The observatory also has modern instruments, including the Shane 3-meter telescope.

I found the drive up to the observatory harrowing, with sheer drops on the side of the twisty road, but it seemed popular with bikers and motorcyclists. I did see a ginormous spider on the drive up, which I think was a tarantula.

The observatory's benefactor, James Lick, is buried under the observatory.

The Rosicrucian Egyptian Museum is west of downtown. The museum has artifacts arranged by time period, a walk-in replica of an underground tomb, and reproductions of some key items like the Rosetta Stone and Code of Hammurabi.
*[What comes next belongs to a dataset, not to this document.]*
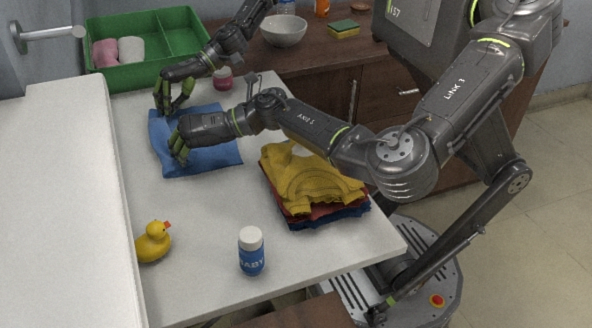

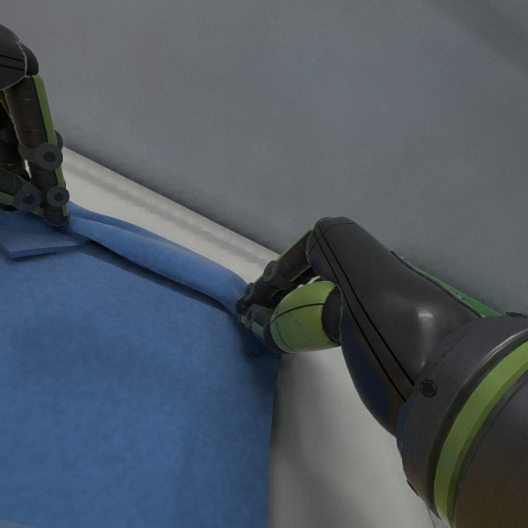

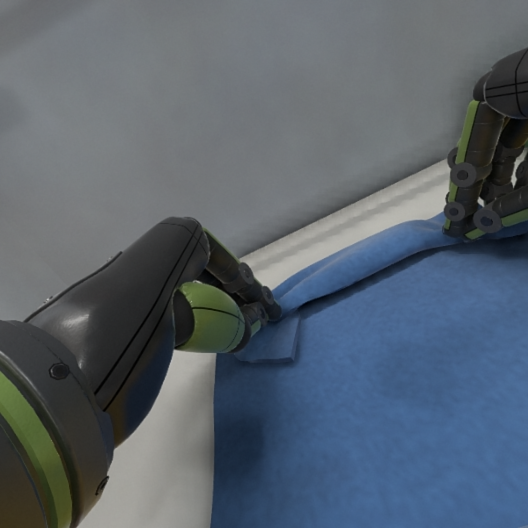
The museum has some mummies, including the "mummy from Usermontu's coffin."

San Jose's hockey team, the Sharks, play at the SAP Center downtown, which is also a concert venue.


The San Jose Earthquakes, the soccer team, play at PayPal Park next to the airport.

The San Francisco 49ers footbal team actually play in Levi's Stadium in Santa Clara, just outside San Jose.


I'm a long-time gamer, so San Jose's game stores are some of my favorite places in town. Game Kastle Santa Clara is near the airport.


Illusive Comics split off a game store a few years ago, Isle of Gamers, but now they've recombined the comics and games stores into one store in a new place. Here's a pano of the inside.


Among the famous people from San Jose, the ones that jump out at me are Cesar Chavez and Steve Wozniak. Cesar Chavez was a California labor leader who founded the National Farm Workers Assoication, which later became part of the United Farm Workers; "his world-view combined leftist politics with Roman Catholic social teachings." Steve Wozniak co-founded Apple Computer with Steve Jobs and designed the Apple II home computer, their hugely successful first product.

San Jose is a million people, but it's often overshadowed by San Francisco, which is forty miles north and more of a cultural capital. I was told once that people write songs about San Francisco but not San Jose, but actually Do You Know the Way to San Jose is about San Jose.